Do’s and Don’ts After a Texas Car Accident

A crash happens in seconds. The decisions you make in the next few minutes can shape your health, your claim, and the path to recovery. Calm is hard to find when airbags deploy and traffic stacks up behind you, yet a few steady steps protect both safety and evidence.

Calling an attorney after a car accident.

This guide covers practical do’s and don’ts for car accidents in Texas, with pointers on police reports, insurance issues, and how Texas laws affect your case. It is written for real life in Sugar Land, TX, and greater Houston, where busy corridors meet heavy commuter flow. Use it to stay grounded, make smart choices, and safeguard your rights if you need a car accident lawyer later.

1) Immediate Safety and Legal Duties at the Scene

Your first priority is preventing a second collision.
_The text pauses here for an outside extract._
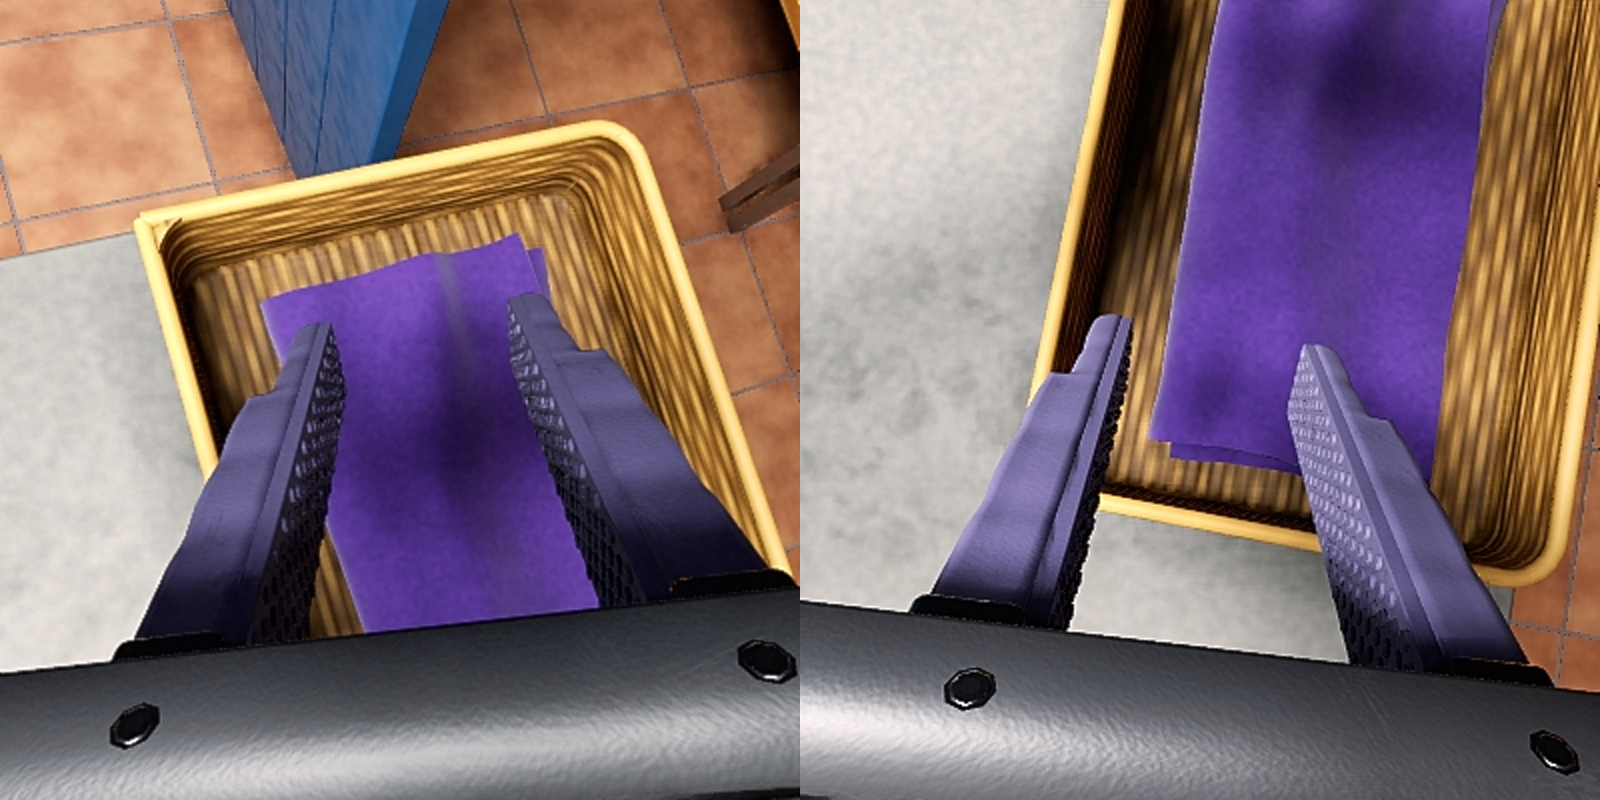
If your vehicle can be driven safely, Texas law expects you to move it out of travel lanes to a safe location and complete the information exchange there. The rule is commonly called “Steer It, Clear It,” and it keeps you and everyone behind you out of harm’s way.

As soon as reasonably possible, check for injuries and call 911. If there are injuries, a death, or any vehicle is disabled, you must report the crash by the quickest means of communication to local police or the sheriff, depending on where the wreck occurred. Stay at the scene, exchange information, and offer reasonable aid if someone needs help getting to medical care.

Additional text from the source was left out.